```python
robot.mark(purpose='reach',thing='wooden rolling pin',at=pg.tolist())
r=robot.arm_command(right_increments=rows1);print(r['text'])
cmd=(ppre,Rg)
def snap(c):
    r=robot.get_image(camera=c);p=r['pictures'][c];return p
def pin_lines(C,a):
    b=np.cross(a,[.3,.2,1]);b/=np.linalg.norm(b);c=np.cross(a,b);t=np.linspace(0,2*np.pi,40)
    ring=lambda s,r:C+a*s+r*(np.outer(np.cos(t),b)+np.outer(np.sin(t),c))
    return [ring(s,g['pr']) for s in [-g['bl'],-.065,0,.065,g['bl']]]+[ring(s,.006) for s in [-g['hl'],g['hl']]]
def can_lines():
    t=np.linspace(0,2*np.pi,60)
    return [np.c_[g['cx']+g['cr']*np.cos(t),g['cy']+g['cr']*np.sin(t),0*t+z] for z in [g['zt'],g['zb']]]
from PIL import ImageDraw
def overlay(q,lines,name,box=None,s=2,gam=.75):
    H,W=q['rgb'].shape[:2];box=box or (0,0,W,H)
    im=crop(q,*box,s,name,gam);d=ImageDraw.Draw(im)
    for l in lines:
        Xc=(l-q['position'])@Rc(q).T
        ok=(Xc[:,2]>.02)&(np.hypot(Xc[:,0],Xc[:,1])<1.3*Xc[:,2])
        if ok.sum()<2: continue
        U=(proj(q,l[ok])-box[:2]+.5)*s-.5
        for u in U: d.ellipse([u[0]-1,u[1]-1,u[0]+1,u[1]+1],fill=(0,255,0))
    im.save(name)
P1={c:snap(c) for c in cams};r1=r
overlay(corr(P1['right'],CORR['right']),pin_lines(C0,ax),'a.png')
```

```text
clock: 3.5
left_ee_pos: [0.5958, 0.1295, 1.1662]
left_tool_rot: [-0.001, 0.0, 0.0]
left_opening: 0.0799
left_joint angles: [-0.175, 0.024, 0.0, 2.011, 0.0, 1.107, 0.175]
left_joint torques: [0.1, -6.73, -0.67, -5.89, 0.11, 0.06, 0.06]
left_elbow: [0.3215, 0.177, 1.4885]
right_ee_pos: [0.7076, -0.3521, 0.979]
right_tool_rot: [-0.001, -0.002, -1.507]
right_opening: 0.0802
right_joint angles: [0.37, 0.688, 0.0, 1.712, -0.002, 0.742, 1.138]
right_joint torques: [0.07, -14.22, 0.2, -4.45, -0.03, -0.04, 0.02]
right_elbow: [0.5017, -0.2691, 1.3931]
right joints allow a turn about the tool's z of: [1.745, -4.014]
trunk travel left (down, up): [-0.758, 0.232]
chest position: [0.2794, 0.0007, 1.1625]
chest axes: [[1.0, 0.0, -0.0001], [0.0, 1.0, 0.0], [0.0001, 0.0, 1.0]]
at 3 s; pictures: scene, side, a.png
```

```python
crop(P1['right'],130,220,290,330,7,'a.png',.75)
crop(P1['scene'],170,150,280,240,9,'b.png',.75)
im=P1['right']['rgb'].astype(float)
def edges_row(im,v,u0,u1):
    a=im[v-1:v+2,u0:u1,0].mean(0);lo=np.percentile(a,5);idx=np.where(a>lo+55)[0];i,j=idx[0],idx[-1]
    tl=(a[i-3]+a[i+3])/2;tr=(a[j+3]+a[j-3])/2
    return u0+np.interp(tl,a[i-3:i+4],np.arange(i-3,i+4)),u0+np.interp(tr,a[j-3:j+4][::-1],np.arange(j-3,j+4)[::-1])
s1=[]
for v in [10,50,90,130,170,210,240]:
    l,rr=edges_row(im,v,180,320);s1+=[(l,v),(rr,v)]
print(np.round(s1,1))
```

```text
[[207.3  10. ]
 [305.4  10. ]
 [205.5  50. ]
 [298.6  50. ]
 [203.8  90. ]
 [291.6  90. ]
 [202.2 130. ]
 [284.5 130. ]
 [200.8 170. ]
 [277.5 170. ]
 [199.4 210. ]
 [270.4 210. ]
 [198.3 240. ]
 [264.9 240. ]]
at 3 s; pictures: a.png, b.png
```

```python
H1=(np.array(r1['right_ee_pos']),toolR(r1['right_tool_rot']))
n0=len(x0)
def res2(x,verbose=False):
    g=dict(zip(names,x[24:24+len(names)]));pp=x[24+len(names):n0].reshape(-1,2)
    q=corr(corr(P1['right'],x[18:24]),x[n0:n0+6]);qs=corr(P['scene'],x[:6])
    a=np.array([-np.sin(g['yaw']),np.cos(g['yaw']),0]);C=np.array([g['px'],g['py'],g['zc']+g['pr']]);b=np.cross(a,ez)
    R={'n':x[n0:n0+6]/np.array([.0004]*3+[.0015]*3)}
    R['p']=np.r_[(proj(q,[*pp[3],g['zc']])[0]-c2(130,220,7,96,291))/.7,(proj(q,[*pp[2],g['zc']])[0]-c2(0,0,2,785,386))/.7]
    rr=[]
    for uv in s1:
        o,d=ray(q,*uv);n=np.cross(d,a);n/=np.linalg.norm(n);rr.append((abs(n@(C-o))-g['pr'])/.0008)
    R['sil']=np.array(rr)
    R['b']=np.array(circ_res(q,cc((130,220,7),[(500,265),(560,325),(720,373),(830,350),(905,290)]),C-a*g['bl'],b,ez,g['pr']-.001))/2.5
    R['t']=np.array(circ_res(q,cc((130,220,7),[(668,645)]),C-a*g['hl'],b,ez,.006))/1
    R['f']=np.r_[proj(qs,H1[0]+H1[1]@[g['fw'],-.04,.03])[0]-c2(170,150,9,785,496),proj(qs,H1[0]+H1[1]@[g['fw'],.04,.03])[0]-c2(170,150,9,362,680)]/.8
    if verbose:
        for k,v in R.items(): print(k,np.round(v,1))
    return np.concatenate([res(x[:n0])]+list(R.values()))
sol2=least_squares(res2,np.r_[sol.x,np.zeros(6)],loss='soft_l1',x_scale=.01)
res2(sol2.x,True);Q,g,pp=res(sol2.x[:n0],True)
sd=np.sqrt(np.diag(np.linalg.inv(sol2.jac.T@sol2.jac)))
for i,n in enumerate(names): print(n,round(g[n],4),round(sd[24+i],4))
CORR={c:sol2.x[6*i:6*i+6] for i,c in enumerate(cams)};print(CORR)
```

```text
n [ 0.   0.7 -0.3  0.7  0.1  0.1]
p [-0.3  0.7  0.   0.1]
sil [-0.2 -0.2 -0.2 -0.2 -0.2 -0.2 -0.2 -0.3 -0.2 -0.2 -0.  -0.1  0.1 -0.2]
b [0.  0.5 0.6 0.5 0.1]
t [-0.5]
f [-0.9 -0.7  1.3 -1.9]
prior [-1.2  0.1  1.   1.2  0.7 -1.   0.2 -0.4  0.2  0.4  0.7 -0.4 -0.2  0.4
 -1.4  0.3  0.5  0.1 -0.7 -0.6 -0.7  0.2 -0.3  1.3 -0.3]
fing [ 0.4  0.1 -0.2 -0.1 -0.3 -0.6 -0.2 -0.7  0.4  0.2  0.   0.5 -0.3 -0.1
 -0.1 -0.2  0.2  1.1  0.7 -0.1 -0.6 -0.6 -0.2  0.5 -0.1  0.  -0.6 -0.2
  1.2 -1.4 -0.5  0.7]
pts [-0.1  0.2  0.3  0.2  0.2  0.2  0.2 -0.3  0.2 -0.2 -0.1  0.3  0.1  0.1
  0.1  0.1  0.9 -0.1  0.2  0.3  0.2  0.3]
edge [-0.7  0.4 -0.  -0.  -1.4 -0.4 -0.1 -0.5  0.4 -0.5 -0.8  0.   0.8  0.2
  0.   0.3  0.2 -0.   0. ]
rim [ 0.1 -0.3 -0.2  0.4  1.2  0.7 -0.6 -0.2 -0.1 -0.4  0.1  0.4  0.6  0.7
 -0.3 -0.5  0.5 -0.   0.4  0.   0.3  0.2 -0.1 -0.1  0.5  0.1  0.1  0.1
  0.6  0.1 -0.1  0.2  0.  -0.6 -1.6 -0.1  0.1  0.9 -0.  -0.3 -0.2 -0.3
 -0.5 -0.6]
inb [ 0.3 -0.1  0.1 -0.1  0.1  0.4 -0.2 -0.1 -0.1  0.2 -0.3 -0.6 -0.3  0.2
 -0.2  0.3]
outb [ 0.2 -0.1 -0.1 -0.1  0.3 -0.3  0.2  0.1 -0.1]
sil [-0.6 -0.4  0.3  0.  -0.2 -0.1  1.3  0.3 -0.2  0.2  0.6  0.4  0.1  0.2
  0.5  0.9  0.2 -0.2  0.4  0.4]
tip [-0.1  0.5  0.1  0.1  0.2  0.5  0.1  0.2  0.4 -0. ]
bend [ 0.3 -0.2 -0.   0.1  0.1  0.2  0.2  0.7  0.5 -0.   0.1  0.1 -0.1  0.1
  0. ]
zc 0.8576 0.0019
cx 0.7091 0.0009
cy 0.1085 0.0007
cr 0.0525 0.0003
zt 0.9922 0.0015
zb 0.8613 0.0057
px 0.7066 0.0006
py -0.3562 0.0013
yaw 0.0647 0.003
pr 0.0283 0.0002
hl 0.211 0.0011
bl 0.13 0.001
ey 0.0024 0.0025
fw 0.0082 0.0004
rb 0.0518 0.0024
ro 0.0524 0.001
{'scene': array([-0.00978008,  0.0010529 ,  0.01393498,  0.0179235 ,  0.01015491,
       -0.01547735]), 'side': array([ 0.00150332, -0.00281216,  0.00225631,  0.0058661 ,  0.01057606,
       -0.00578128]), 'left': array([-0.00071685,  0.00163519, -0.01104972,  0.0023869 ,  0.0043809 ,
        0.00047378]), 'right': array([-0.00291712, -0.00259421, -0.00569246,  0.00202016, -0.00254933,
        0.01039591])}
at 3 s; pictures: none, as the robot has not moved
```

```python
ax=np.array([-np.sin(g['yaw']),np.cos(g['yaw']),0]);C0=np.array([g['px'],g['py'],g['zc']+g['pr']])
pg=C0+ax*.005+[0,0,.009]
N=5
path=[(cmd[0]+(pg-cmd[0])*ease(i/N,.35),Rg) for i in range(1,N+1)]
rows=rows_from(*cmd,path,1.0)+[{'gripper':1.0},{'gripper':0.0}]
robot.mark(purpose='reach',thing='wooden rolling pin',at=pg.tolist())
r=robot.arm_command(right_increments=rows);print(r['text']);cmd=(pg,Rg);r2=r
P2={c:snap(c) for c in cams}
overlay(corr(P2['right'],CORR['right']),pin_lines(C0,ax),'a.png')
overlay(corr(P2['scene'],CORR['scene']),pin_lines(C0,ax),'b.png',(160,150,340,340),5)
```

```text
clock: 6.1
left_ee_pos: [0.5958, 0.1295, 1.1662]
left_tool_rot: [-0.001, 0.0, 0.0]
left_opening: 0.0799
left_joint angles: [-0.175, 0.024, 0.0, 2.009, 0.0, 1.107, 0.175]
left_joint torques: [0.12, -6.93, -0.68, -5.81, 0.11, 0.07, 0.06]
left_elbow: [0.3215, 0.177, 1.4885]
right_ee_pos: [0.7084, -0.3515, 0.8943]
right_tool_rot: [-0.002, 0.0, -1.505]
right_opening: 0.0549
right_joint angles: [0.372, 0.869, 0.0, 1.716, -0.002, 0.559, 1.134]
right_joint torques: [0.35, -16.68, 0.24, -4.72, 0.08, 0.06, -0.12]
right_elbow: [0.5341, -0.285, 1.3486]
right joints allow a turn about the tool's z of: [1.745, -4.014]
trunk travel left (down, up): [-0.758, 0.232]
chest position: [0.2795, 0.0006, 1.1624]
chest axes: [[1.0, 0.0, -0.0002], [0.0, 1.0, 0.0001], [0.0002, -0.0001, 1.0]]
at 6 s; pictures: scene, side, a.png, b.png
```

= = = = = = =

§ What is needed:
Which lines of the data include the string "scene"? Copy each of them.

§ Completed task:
at 3 s; pictures: scene, side, a.png
crop(P1['scene'],170,150,280,240,9,'b.png',.75)
    q=corr(corr(P1['right'],x[18:24]),x[n0:n0+6]);qs=corr(P['scene'],x[:6])
{'scene': array([-0.00978008,  0.0010529 ,  0.01393498,  0.0179235 ,  0.01015491,
overlay(corr(P2['scene'],CORR['scene']),pin_lines(C0,ax),'b.png',(160,150,340,340),5)
at 6 s; pictures: scene, side, a.png, b.png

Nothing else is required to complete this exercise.